April 14, 2023

Staggered Quota Quarters: A CFO's View

by

Randall Bolten and Bob Berry

Staggered Quota Quarters Part I: A CFO’s View (Part One)

This month we step away from the Deadly Sins of Incentive Compensation to discuss a truly interesting suggestion about quota structure, from the Sales VP at one of our clients. At his company, regional sales quarters are staggered, so if there are, say, three regions in the company, each region’s quarters end in a different month. Here’s what that company’s quota quarters might look like for fiscal 2016 (with a 12/31 fiscal year):

Staggered Quota Quarters

What do you think? I see the following advantages to this approach:

1.     More predictable bookings/revenue flow. Because salespeople often work best when they’re under quota pressure, many enterprises see a high concentration of revenues at quarter-ends, which can often lead to quarterly results significantly more or less than was expected. That lumpiness can be smoothed out by having about one-third of the sales force face an end-of-quarter in each month of the year.

2.     Smoother product delivery. For enterprises that deliver a physical product (as opposed to, say, software), the smoother order flow puts less strain on their manufacturing and shipping capabilities.

3.     Availability of key sales resources. In high-pressure sales closes, scarce and critical resources include the most articulate pre-sales specialists, senior managers to show the flag and make deal decisions, and legal and financial specialists to negotiate terms & conditions. These resources aren’t stretched as thin when quota quarters are staggered.
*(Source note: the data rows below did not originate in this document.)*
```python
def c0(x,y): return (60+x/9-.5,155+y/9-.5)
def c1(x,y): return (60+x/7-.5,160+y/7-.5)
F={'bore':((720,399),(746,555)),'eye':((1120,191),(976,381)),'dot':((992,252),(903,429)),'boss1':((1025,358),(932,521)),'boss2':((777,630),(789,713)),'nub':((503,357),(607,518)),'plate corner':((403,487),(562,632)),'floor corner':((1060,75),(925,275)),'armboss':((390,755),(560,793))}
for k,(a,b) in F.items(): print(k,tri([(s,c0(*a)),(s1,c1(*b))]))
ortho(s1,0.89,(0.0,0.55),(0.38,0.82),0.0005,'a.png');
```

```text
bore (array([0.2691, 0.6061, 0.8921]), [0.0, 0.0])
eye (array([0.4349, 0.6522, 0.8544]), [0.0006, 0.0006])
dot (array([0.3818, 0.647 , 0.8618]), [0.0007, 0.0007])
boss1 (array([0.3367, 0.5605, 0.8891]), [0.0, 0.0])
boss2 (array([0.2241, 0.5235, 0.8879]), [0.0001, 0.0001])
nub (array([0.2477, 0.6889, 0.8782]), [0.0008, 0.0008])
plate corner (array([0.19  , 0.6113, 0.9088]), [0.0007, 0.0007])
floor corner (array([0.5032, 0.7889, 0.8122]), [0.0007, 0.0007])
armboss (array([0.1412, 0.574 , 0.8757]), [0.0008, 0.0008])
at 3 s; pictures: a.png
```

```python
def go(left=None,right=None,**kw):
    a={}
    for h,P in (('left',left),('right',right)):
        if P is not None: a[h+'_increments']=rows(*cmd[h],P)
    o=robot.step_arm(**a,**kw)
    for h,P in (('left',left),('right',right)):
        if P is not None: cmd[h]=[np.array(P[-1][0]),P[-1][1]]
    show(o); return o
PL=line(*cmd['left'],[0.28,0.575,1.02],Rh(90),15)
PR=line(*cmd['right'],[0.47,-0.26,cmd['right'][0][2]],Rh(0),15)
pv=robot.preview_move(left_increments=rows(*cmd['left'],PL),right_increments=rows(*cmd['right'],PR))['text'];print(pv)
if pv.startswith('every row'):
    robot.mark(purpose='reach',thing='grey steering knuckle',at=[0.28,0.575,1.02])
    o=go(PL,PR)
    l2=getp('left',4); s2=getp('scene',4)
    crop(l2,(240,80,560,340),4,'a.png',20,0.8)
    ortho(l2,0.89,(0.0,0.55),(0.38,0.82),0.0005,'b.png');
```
But I also see the following risks:

A.    Confusion and lack of focus. The approach is complicated, and a quarter-end can no longer serve as a rallying point to get the entire enterprise focused on a single goal.

B.    Administrative overload. For administrative functions, three small monthly “fire drills” – for determining revenue recognition and processing sales compensation, for example – may be more time-consuming and inefficient than a single bigger one each calendar quarter.

C.    Senior management willpower? Regardless of how the enterprise manages its sales force, it must deliver its financial results according to its fiscal year (and fiscal quarters). The benefits of having staggered quota quarters will be completely lost if the C-suite ends up pressing salespeople to bring in business even when that month isn’t the end of their quota quarter.

My concern is that the last reason above - revenue pressures on senior management - can trump all other reasons. So as interesting an idea as staggered quota quarters is, I would only recommend the approach for enterprises that aren't publicly traded, and that have had little difficulty achieving quarterly corporate sales targets.